Intégration maghrébine : La Libye face aux délires vindicatifs de l'alliance algéro-tunisienne
Aujourd'hui, la Libye continue de se présenter comme un pays ami du Maroc en dépit des signaux ambivalents qui ont été lancés par le président du Conseil présidentiel libyen, Mohammed El-Menfi, qui a consenti à participer au Sommet de Tunis, tenu en avril 2024, aux côtés du présient algérien, Abdelmajid Tebboune, et celui de la Tunisie, Kais Saied. Ce Sommet tripartite a été conçu dans l'unique but d'exclure le Maroc d'un nouveau bloc maghrébin. Le représentant libyen a suscité beaucoup d'incompréhensions au Maroc lorsqu'il a participé à cette initiative vindicative que l'Algérie essaye de mener avec le soutien d'une Tunisie inféodée qui ne fait qu'exécuter les ordres de son voisin. Pour éviter tout malentendu, M. El-Menfi a dépêché en urgence, le 23 avril, son frère, Sami El-Menfi, auprès du Chef de la diplomatie marocaine, Nasser Bourita, à qui il a remis une lettre adressée à SM le Roi Mohammed VI.

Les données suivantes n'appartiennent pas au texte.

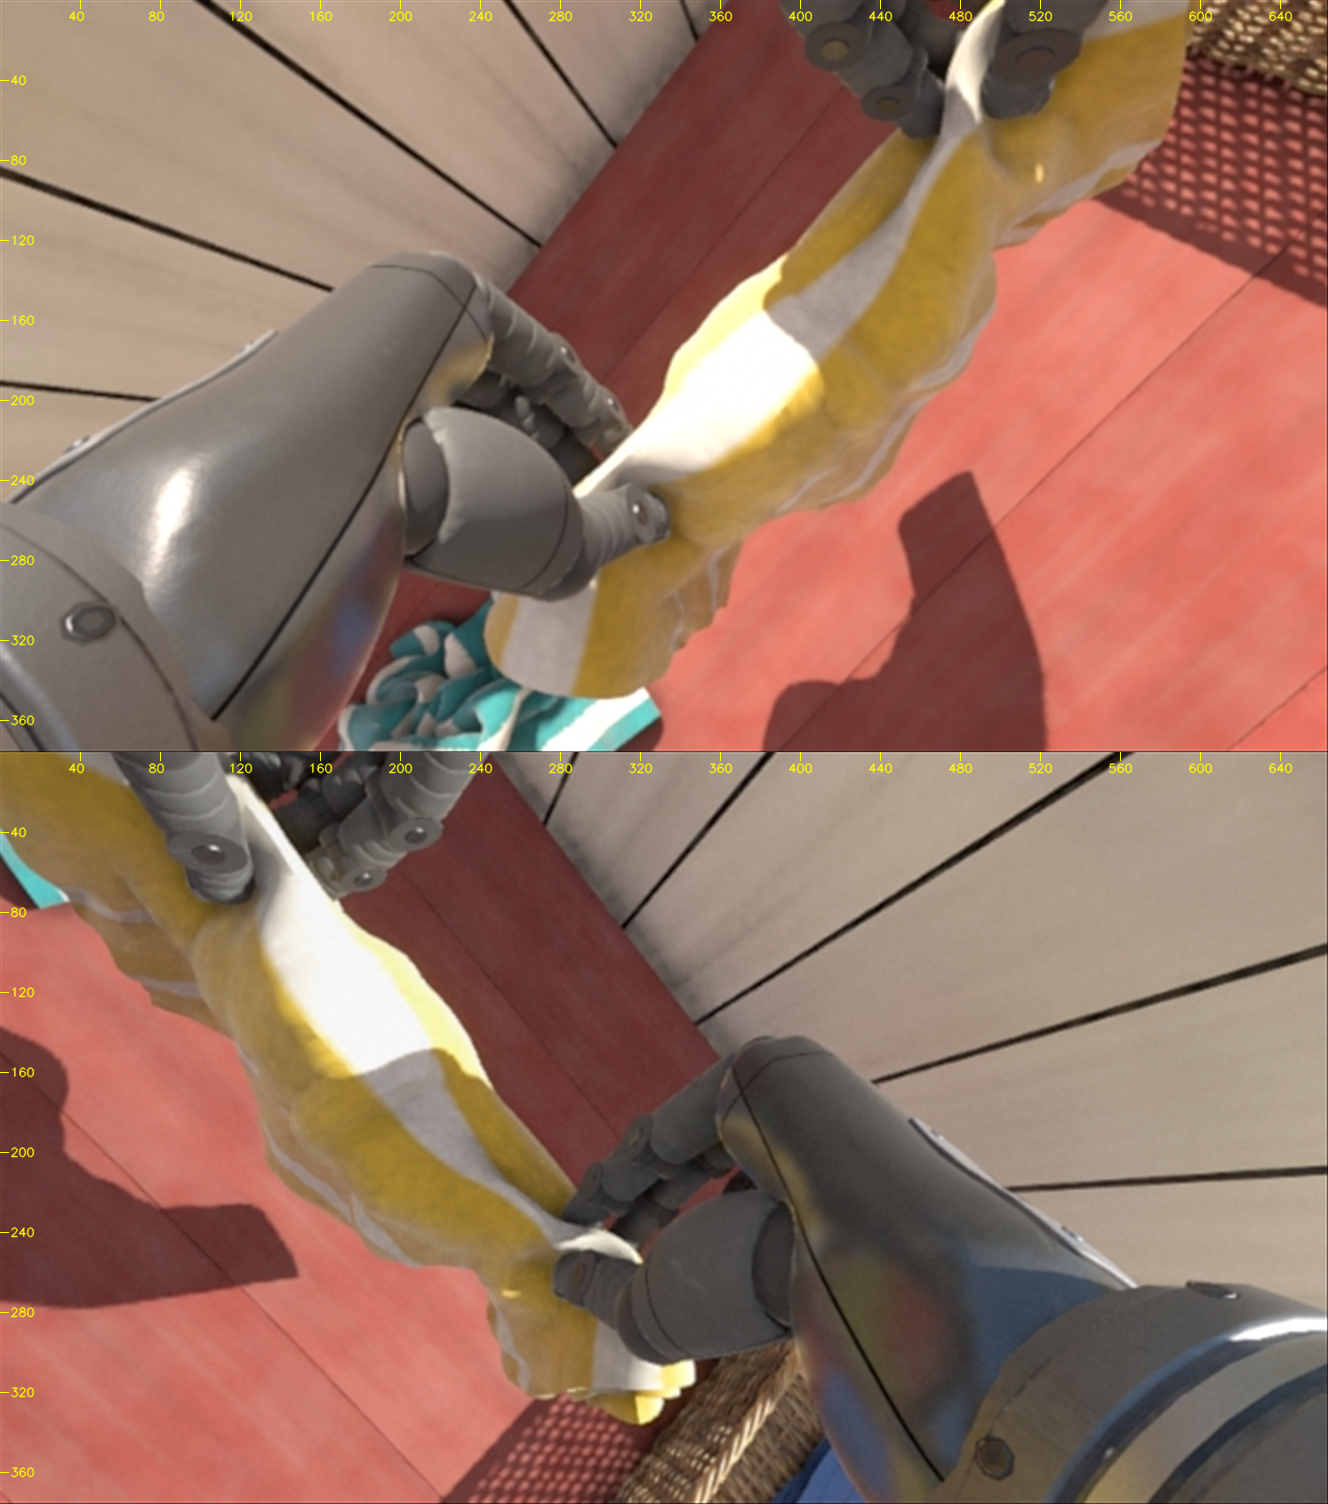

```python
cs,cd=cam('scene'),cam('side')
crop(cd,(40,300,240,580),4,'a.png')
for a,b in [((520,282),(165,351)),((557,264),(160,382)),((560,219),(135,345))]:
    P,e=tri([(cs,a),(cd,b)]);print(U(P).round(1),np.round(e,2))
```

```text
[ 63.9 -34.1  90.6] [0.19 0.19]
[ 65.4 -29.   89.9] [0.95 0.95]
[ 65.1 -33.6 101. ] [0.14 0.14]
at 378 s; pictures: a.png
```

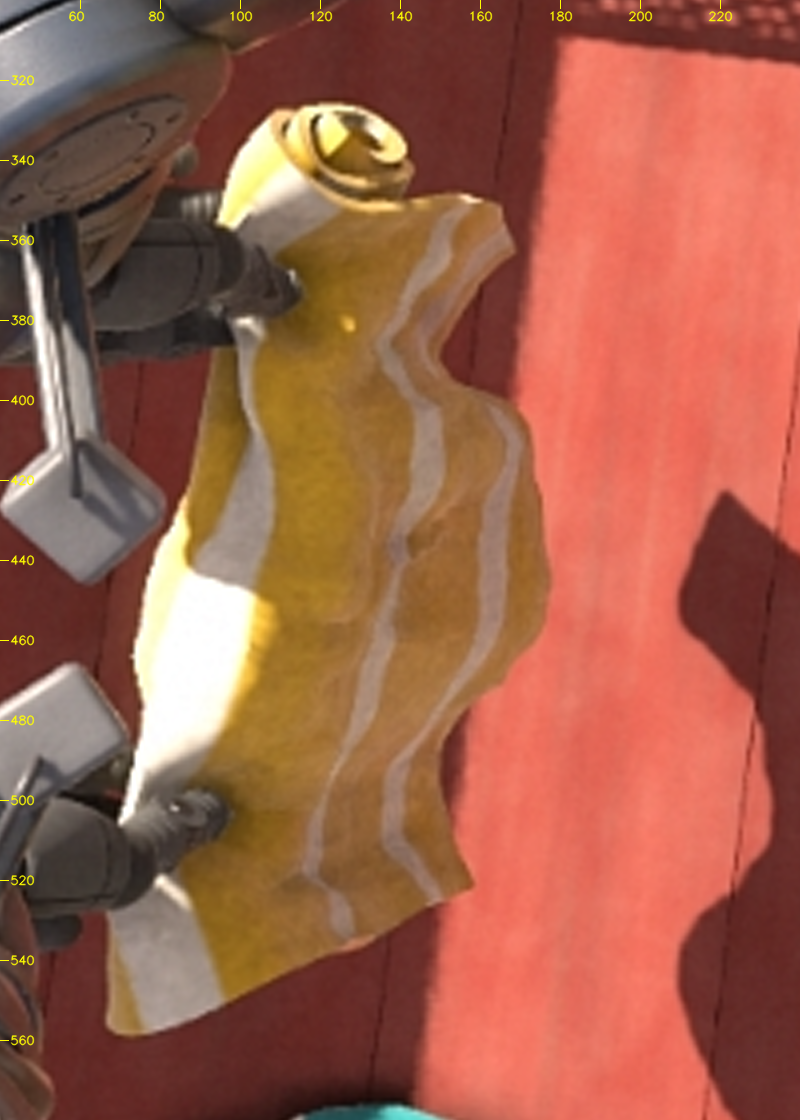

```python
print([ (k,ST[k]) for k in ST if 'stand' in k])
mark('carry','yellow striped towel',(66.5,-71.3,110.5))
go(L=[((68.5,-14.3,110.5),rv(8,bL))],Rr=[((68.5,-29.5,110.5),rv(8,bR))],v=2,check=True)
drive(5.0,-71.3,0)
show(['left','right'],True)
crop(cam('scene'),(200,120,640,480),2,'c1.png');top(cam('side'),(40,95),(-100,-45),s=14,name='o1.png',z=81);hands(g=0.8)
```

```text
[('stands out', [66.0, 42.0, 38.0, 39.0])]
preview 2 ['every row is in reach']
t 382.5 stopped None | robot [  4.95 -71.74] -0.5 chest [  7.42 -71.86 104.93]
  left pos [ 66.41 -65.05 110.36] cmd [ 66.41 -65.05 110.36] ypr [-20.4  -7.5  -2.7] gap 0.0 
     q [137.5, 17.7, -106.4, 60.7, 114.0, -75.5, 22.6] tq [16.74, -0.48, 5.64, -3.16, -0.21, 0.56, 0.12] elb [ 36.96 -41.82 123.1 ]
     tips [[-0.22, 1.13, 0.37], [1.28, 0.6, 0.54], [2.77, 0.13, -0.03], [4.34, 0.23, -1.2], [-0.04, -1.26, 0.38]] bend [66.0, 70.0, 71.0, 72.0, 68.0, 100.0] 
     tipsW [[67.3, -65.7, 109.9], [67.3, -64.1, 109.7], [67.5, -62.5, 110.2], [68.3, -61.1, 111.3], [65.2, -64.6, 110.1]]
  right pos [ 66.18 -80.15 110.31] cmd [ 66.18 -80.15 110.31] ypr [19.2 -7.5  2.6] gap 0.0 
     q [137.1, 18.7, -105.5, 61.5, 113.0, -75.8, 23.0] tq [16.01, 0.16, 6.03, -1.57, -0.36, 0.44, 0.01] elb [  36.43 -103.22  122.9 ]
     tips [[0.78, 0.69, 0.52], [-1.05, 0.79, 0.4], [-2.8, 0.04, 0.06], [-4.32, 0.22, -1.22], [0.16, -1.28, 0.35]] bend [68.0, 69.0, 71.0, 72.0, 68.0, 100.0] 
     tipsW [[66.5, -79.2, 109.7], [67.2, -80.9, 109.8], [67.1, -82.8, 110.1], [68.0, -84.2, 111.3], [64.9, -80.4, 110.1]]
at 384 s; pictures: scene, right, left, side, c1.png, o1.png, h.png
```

Le contenu de la missive n'a pas été dévoilé, mais la dépêche publiée à cette occasion par la MAP a été assez instructive. En réalité, cette visite a été destinée à rassurer le Maroc de l'amitié de la Libye et de son attachement aux relations amicales qui réunissent les deux pays. En marge de la visite de l'émissaire libyen, le Chargé d'affaires de la Libye à Rabat, Aboubaker Ibrahim Ataweel, a précisé que cette visite s'inscrit dans le cadre des efforts visant le renforcement de l'Union du Maghreb Arabe. Le message était clair. La Libye s'oppose, jusqu'à présent, au projet algérien. Cela dit, les deux blocs rivaux à l'Est et à l'Ouest, bien qu'ils ne parlent pas d'une même voix sur les questions internationales, partagent cette conviction.